According to Rory Byrne, former chief designer of Ferrari, big manufacturers will lose incentive because of the introduction of standard engines
With an aim to reduce the operational costs in Formula One, a number of changes are likely to be introduced to the sport. One of the most contentious among them is that of standard engines, a move that would see all cars using the same engines. However, a majority of the top teams have expressed apprehension about this particular proposal. Rory Byrne, former chief designer at Ferrari, reasoned why the top manufacturers are against introducing standard engines.

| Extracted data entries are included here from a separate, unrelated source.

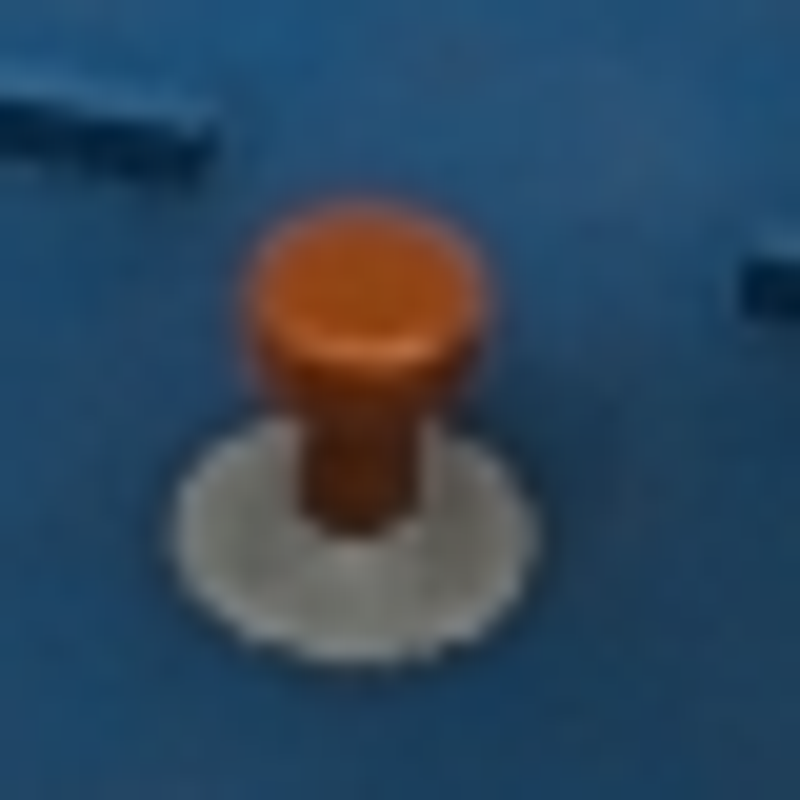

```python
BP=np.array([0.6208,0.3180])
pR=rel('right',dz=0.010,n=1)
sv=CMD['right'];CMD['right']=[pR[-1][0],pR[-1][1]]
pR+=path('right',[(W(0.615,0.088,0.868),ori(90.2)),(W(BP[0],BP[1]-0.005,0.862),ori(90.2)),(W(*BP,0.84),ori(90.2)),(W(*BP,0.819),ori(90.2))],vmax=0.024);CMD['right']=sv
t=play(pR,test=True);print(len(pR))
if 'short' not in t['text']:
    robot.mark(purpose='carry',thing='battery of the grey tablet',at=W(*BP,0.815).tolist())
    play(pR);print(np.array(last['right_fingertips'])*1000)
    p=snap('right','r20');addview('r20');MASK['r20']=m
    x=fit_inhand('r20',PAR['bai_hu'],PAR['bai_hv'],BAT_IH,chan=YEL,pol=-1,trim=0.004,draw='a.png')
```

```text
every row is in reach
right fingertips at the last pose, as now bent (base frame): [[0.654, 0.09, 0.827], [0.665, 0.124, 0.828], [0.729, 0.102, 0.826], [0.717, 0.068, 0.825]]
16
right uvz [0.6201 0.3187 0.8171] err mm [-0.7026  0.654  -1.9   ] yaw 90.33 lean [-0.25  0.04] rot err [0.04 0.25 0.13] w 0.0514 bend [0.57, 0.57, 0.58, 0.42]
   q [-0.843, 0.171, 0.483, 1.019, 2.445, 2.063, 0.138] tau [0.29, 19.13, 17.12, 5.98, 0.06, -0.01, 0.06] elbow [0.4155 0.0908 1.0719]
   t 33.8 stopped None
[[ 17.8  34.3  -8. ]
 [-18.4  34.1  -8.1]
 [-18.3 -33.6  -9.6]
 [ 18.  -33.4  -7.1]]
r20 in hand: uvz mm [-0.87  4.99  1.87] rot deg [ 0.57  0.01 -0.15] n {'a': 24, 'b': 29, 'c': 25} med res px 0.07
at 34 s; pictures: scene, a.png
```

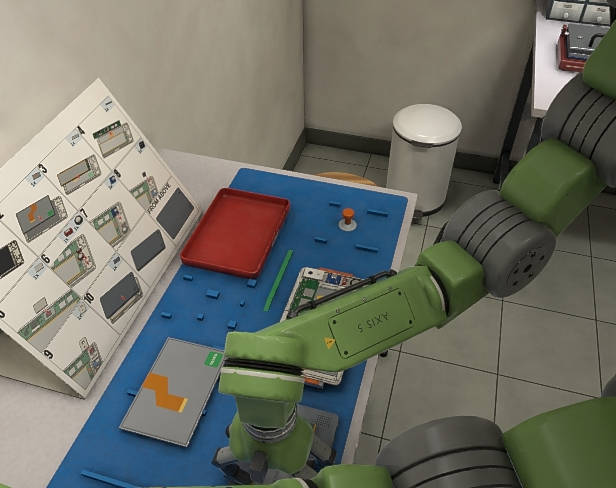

Byrne, who was in Mumbai on Monday, told DNA that the issue was complex as well as tricky. "The difficulty lays in balancing the economic aspects with the technical ones. If you go to standard engines for everyone, you remove the incentive for lot of major manufacturers for wanting to participate in F1 because most of the manufacturer's input is largely on the engine side. A team like Honda, for example, uses F1 as a training ground for their engineers. With a standard engine, you have removed this possibility for them. Quite understandably top teams are going to be against it," he remarked.
Byrne said that it was not a question of merely putting a name tag of the engine maker on the cam cover. "I don't think it's fundamentally about public's perception. The manufacturer's involvement is largely on the engine side. They are not going to support the introduction of standard engine."
Byrne however said that the smaller teams were for standard engines as they were are easy to purchase and run.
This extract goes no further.